La lettura degli esiti elettorali fornirà indicazioni esatte per l’anno prossimo, quando si voterà a Varese, Gallarate e Busto Arsizio. Senza dimenticare il passaggio elettorale, probabilmente entro dicembre, per Villa Recalcati, dove il voto di secondo livello (si esprimono soltanto gli eletti nei Comuni) potrebbe riservare ampie sorprese. Nel conteggio finale vanno aggiunte le liste civiche, che si agitano un po’ dappertutto, anch’esse con velleità di condizionare gli schieramenti e con l’idea di fungere da ago della bilancia. Liste civiche formate in buona parte da fuoriusciti dai partiti, politici delusi dalle loro esperienze e che, con la scusa di “non riconoscersi più in questa politica”, indossano la casacca civica. Una finta casacca, possiamo dire, perché rimangono tutti a fare politica prendendola semplicemente da un’altra parte.

Lasciamo correre. Il centrodestra varesino deve insomma trovare una vera unità, riuscendo a superare in primis i personalismi che finiscono per mortificarlo.

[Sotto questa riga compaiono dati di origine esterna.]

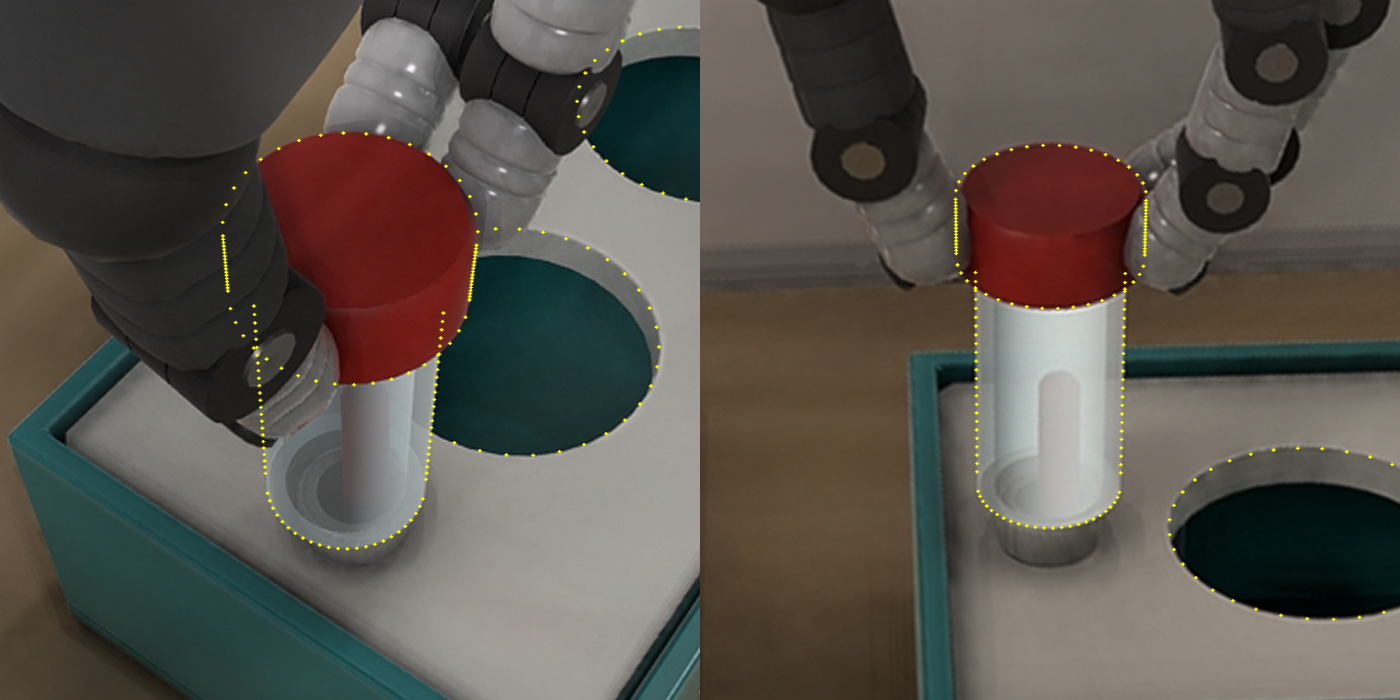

E coi personalismi le aspettative, più o meno legittime, dei partiti. Non sempre e non tutti coerenti con i loro presupposti ideologici (liste civiche) e in alcuni casi spiazzati da situazioni contingenti, che ne hanno ridotto autorevolezza e capacità di interlocuzione. Vedi Forza Italia. Per quanto riguarda Fratelli d’Italia molto dipenderà dagli sbocchi elettorali di settembre, in sede locale ma anche e soprattutto nelle Regioni in cui si vota. Un successo alle urne di FdI, come indicano i sondaggi, significherebbe ridiscutere gli equilibri anche a Varese e provincia.

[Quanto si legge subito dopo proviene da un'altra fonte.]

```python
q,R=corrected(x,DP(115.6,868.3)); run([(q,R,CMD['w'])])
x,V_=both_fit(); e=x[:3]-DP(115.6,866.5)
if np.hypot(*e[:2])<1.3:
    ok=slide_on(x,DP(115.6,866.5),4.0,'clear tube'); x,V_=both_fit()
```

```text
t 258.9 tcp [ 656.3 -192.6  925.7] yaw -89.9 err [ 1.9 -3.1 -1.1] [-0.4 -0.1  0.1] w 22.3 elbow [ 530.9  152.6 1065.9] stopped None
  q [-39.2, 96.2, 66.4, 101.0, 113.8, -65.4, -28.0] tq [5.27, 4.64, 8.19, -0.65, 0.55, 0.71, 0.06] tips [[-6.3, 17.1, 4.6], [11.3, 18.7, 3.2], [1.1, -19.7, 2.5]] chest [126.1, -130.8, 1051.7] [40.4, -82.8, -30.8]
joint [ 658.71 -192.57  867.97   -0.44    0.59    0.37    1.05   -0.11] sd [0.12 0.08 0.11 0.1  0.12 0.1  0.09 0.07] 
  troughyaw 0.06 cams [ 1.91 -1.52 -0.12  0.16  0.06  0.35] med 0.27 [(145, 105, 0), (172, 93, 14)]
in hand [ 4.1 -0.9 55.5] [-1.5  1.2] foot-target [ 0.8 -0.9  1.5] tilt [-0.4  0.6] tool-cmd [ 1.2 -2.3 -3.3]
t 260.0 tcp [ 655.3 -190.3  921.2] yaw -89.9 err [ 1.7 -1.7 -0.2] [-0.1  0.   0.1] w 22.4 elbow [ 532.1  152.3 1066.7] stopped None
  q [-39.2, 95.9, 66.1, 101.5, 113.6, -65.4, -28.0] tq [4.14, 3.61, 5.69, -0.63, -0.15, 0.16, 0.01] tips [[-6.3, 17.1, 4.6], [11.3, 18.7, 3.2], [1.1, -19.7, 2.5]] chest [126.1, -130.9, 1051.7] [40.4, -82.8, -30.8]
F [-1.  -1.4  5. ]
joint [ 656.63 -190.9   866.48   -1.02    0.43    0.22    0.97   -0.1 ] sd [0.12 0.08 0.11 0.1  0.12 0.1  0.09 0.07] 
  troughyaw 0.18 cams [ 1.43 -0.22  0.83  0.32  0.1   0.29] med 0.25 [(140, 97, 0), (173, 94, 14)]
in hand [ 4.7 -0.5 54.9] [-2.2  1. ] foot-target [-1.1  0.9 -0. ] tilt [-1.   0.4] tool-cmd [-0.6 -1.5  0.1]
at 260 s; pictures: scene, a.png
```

Lo scenario a centrodestra dovrebbe in teoria favorire i partiti di sinistra. Che però non danno la sensazione di marciare compatti. L’esempio scellerato di Legnano (tutti divisi alla meta) è un potente regalo ai loro avversari. Tanto più in un territorio che guarda da sempre alla sinistra con evidente fastidio, nonostante i segnali che arrivano dalle valli del Luinese e che, perlomeno sulla carta, dovrebbero annunciare sconquassi che, alla fine, non ci saranno. Per un motivo: le decisioni per il futuro politico del Varesotto e delle sue città si prendono e si prenderanno altrove. Piaccia oppure no.